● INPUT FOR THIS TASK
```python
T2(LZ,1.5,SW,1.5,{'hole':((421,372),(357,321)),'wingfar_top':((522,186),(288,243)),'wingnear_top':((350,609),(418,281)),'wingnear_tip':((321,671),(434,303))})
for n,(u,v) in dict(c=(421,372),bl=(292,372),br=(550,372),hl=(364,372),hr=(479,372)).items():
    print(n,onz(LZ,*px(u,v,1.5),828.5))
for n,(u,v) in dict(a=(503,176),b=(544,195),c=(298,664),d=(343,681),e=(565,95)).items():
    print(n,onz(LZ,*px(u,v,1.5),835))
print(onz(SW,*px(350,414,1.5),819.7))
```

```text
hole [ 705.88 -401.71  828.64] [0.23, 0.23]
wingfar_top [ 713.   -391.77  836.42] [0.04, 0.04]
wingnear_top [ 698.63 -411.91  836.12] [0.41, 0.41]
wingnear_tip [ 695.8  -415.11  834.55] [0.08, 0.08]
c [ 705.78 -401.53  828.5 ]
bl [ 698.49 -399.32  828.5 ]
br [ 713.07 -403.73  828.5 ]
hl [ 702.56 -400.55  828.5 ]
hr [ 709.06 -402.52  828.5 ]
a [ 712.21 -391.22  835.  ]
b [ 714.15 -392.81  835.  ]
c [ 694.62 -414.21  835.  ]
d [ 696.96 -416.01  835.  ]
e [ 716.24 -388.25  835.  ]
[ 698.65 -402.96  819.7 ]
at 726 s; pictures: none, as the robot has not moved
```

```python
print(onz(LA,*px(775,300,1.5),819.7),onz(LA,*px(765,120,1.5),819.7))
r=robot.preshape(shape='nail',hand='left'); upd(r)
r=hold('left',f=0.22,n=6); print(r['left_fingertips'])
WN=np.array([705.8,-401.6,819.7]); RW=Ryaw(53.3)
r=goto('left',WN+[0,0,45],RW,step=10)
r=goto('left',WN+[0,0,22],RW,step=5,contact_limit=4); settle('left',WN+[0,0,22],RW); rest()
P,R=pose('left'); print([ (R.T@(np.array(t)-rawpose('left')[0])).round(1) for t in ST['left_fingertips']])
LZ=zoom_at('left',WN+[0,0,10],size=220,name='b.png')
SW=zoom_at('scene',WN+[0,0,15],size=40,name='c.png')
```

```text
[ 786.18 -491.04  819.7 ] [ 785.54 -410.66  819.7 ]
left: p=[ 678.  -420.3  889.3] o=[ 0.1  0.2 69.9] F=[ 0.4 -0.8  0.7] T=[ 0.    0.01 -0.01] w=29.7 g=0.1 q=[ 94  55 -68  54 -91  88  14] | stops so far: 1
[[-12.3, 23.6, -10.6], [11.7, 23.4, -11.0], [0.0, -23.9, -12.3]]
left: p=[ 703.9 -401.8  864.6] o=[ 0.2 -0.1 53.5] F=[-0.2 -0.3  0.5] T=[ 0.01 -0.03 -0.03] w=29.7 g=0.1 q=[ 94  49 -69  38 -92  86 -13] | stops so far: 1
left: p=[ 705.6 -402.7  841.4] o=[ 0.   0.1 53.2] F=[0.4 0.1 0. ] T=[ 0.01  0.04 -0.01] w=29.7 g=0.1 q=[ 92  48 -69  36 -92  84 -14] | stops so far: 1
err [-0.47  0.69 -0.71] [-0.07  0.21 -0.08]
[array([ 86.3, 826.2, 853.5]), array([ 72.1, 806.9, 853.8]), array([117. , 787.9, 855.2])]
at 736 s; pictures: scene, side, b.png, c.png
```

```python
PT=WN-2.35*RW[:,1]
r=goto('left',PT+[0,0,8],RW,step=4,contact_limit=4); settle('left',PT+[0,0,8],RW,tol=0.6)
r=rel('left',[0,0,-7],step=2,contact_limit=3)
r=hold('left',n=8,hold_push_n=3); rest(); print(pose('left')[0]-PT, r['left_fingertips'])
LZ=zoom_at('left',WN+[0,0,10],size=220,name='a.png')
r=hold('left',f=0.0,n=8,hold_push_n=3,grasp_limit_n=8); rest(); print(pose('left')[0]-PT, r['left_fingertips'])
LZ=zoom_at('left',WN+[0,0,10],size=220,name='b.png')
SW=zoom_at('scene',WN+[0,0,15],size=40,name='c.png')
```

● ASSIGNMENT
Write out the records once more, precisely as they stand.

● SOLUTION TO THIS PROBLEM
```python
T2(LZ,1.5,SW,1.5,{'hole':((421,372),(357,321)),'wingfar_top':((522,186),(288,243)),'wingnear_top':((350,609),(418,281)),'wingnear_tip':((321,671),(434,303))})
for n,(u,v) in dict(c=(421,372),bl=(292,372),br=(550,372),hl=(364,372),hr=(479,372)).items():
    print(n,onz(LZ,*px(u,v,1.5),828.5))
for n,(u,v) in dict(a=(503,176),b=(544,195),c=(298,664),d=(343,681),e=(565,95)).items():
    print(n,onz(LZ,*px(u,v,1.5),835))
print(onz(SW,*px(350,414,1.5),819.7))
```

```text
hole [ 705.88 -401.71  828.64] [0.23, 0.23]
wingfar_top [ 713.   -391.77  836.42] [0.04, 0.04]
wingnear_top [ 698.63 -411.91  836.12] [0.41, 0.41]
wingnear_tip [ 695.8  -415.11  834.55] [0.08, 0.08]
c [ 705.78 -401.53  828.5 ]
bl [ 698.49 -399.32  828.5 ]
br [ 713.07 -403.73  828.5 ]
hl [ 702.56 -400.55  828.5 ]
hr [ 709.06 -402.52  828.5 ]
a [ 712.21 -391.22  835.  ]
b [ 714.15 -392.81  835.  ]
c [ 694.62 -414.21  835.  ]
d [ 696.96 -416.01  835.  ]
e [ 716.24 -388.25  835.  ]
[ 698.65 -402.96  819.7 ]
at 726 s; pictures: none, as the robot has not moved
```

```python
print(onz(LA,*px(775,300,1.5),819.7),onz(LA,*px(765,120,1.5),819.7))
r=robot.preshape(shape='nail',hand='left'); upd(r)
r=hold('left',f=0.22,n=6); print(r['left_fingertips'])
WN=np.array([705.8,-401.6,819.7]); RW=Ryaw(53.3)
r=goto('left',WN+[0,0,45],RW,step=10)
r=goto('left',WN+[0,0,22],RW,step=5,contact_limit=4); settle('left',WN+[0,0,22],RW); rest()
P,R=pose('left'); print([ (R.T@(np.array(t)-rawpose('left')[0])).round(1) for t in ST['left_fingertips']])
LZ=zoom_at('left',WN+[0,0,10],size=220,name='b.png')
SW=zoom_at('scene',WN+[0,0,15],size=40,name='c.png')
```

```text
[ 786.18 -491.04  819.7 ] [ 785.54 -410.66  819.7 ]
left: p=[ 678.  -420.3  889.3] o=[ 0.1  0.2 69.9] F=[ 0.4 -0.8  0.7] T=[ 0.    0.01 -0.01] w=29.7 g=0.1 q=[ 94  55 -68  54 -91  88  14] | stops so far: 1
[[-12.3, 23.6, -10.6], [11.7, 23.4, -11.0], [0.0, -23.9, -12.3]]
left: p=[ 703.9 -401.8  864.6] o=[ 0.2 -0.1 53.5] F=[-0.2 -0.3  0.5] T=[ 0.01 -0.03 -0.03] w=29.7 g=0.1 q=[ 94  49 -69  38 -92  86 -13] | stops so far: 1
left: p=[ 705.6 -402.7  841.4] o=[ 0.   0.1 53.2] F=[0.4 0.1 0. ] T=[ 0.01  0.04 -0.01] w=29.7 g=0.1 q=[ 92  48 -69  36 -92  84 -14] | stops so far: 1
err [-0.47  0.69 -0.71] [-0.07  0.21 -0.08]
[array([ 86.3, 826.2, 853.5]), array([ 72.1, 806.9, 853.8]), array([117. , 787.9, 855.2])]
at 736 s; pictures: scene, side, b.png, c.png
```

```python
PT=WN-2.35*RW[:,1]
r=goto('left',PT+[0,0,8],RW,step=4,contact_limit=4); settle('left',PT+[0,0,8],RW,tol=0.6)
r=rel('left',[0,0,-7],step=2,contact_limit=3)
r=hold('left',n=8,hold_push_n=3); rest(); print(pose('left')[0]-PT, r['left_fingertips'])
LZ=zoom_at('left',WN+[0,0,10],size=220,name='a.png')
r=hold('left',f=0.0,n=8,hold_push_n=3,grasp_limit_n=8); rest(); print(pose('left')[0]-PT, r['left_fingertips'])
LZ=zoom_at('left',WN+[0,0,10],size=220,name='b.png')
SW=zoom_at('scene',WN+[0,0,15],size=40,name='c.png')
```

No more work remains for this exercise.